I decided to compare these methods with each other by using them to solve the following problem: Given k d-dimensional normal distributions (with centers stored in rows of k by d matrix U and covariance matrices in the last two dimensions of the k by d by d array S), find the density at the n points stored in rows of the n by d matrix X.
The density of a multivariate normal distribution is a function of the squared Mahalanobis distance of the point to the mean. Scipy has an implementation of this as scipy.stats.multivariate_normal.pdf to use as a reference. I ran all three methods against each other 10x using identical random parameters each time, with d=3, k=96, n=5e5. Here are the results, in points/sec:
[Method]: (min/max/avg)
Scipy: 1.18e5/1.29e5/1.22e5
Fancy 1: 1.41e5/1.53e5/1.48e5
Fancy 2: 8.69e4/9.73e4/9.03e4
Fancy 2 (cheating version): 8.61e4/9.88e4/9.04e4
where Fancy 1 is the better of the two methods above and Fancy2 is Dougal's 2nd solution. Since the Fancy 2 needs to calculate the inverses of all the covariance matrices I also tried a "cheating version" where it was passed these as a parameter, but it looks like that didn't make a difference. I had planned on including the non-vectorized implementation but that was so slow it would have taken all day.

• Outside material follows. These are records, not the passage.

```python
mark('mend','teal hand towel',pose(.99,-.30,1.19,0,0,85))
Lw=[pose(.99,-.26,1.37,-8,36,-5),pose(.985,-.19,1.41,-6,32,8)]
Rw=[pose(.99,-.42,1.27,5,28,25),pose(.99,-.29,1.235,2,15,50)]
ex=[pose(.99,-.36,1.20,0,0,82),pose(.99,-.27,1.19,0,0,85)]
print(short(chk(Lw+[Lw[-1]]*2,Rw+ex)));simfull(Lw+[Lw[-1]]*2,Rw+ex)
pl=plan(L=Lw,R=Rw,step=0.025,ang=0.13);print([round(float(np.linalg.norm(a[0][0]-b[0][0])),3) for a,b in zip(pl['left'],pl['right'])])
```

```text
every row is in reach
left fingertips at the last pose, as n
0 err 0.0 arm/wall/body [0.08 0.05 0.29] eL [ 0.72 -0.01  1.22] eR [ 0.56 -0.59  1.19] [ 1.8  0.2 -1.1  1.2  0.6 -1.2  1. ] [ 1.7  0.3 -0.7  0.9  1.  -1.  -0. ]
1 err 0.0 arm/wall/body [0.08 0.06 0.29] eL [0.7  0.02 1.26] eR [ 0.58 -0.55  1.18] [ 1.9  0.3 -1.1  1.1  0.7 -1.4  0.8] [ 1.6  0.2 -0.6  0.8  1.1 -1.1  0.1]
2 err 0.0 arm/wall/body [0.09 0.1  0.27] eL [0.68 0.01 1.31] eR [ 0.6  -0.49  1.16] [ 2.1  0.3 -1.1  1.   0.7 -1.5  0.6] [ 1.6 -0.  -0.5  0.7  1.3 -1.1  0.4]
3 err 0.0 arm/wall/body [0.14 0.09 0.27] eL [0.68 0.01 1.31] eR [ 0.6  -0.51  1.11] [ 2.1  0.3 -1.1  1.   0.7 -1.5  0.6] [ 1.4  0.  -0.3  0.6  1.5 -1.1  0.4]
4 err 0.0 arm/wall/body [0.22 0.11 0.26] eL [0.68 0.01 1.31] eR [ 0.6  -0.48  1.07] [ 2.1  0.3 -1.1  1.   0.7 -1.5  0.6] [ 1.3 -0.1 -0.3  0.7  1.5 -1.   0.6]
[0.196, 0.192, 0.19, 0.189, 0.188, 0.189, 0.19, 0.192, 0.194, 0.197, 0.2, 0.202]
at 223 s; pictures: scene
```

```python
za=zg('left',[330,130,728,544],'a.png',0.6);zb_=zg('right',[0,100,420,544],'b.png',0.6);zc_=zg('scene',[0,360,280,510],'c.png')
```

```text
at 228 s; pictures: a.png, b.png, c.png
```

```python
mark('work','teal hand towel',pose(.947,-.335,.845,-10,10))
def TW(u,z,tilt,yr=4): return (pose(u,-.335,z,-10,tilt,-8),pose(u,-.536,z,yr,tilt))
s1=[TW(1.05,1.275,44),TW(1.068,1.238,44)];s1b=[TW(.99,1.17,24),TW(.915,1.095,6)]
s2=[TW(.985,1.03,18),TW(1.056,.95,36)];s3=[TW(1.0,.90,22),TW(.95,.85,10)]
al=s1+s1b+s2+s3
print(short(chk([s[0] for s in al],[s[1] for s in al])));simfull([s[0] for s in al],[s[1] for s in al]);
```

What we can take away from this is that using Dougal's first method is about 20% faster than however Scipy does it. Unfortunately despite its cleverness the 2nd method is only about 60% as fast as the first. There are probably some other optimizations that can be done but this is already fast enough for me.
I also tested how this scaled with higher dimensionality. With d=100, k=96, n=1e4:
Scipy: 7.81e3/7.91e3/7.86e3
Fancy 1: 1.03e4/1.15e4/1.08e4
Fancy 2: 3.75e3/4.10e3/3.95e3
Fancy 2 (cheating version): 3.58e3/4.09e3/3.85e3
Fancy 1 seems to have an even bigger advantage this time. Also worth noting that Scipy threw a LinAlgError 8/10 times, probably because some of my randomly-generated 100x100 covariance matrices were close to singular (which may mean that the other two methods are not as numerically stable, I did not actually check the results).